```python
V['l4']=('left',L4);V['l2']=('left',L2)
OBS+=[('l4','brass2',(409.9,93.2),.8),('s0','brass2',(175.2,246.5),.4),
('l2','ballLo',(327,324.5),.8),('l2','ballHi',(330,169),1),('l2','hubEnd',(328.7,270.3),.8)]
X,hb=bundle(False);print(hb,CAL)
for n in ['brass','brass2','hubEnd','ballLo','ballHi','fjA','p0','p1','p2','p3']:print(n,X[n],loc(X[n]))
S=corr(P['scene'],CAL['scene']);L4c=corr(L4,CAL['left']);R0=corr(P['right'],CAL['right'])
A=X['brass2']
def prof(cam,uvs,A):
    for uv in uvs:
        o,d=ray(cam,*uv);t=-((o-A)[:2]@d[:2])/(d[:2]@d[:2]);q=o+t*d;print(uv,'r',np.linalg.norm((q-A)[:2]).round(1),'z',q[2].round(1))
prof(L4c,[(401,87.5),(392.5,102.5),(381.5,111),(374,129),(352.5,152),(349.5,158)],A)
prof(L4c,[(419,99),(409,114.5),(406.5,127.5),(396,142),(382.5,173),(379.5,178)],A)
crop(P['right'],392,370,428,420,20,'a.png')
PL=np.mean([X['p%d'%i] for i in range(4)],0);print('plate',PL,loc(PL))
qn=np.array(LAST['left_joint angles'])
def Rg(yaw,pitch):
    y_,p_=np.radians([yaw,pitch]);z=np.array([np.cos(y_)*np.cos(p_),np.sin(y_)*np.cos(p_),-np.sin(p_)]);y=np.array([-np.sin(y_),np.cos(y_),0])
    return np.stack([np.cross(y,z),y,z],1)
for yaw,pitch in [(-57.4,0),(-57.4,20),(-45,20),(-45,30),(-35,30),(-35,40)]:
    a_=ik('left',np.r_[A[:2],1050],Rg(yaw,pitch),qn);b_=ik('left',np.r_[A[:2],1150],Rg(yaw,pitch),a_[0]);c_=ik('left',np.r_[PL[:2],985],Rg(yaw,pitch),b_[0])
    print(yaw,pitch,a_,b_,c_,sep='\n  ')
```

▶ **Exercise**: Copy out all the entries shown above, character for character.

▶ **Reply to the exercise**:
```python
V['l4']=('left',L4);V['l2']=('left',L2)
OBS+=[('l4','brass2',(409.9,93.2),.8),('s0','brass2',(175.2,246.5),.4),
('l2','ballLo',(327,324.5),.8),('l2','ballHi',(330,169),1),('l2','hubEnd',(328.7,270.3),.8)]
X,hb=bundle(False);print(hb,CAL)
for n in ['brass','brass2','hubEnd','ballLo','ballHi','fjA','p0','p1','p2','p3']:print(n,X[n],loc(X[n]))
S=corr(P['scene'],CAL['scene']);L4c=corr(L4,CAL['left']);R0=corr(P['right'],CAL['right'])
A=X['brass2']
def prof(cam,uvs,A):
    for uv in uvs:
        o,d=ray(cam,*uv);t=-((o-A)[:2]@d[:2])/(d[:2]@d[:2]);q=o+t*d;print(uv,'r',np.linalg.norm((q-A)[:2]).round(1),'z',q[2].round(1))
prof(L4c,[(401,87.5),(392.5,102.5),(381.5,111),(374,129),(352.5,152),(349.5,158)],A)
prof(L4c,[(419,99),(409,114.5),(406.5,127.5),(396,142),(382.5,173),(379.5,178)],A)
crop(P['right'],392,370,428,420,20,'a.png')
PL=np.mean([X['p%d'%i] for i in range(4)],0);print('plate',PL,loc(PL))
qn=np.array(LAST['left_joint angles'])
def Rg(yaw,pitch):
    y_,p_=np.radians([yaw,pitch]);z=np.array([np.cos(y_)*np.cos(p_),np.sin(y_)*np.cos(p_),-np.sin(p_)]);y=np.array([-np.sin(y_),np.cos(y_),0])
    return np.stack([np.cross(y,z),y,z],1)
for yaw,pitch in [(-57.4,0),(-57.4,20),(-45,20),(-45,30),(-35,30),(-35,40)]:
    a_=ik('left',np.r_[A[:2],1050],Rg(yaw,pitch),qn);b_=ik('left',np.r_[A[:2],1150],Rg(yaw,pitch),a_[0]);c_=ik('left',np.r_[PL[:2],985],Rg(yaw,pitch),b_[0])
    print(yaw,pitch,a_,b_,c_,sep='\n  ')
```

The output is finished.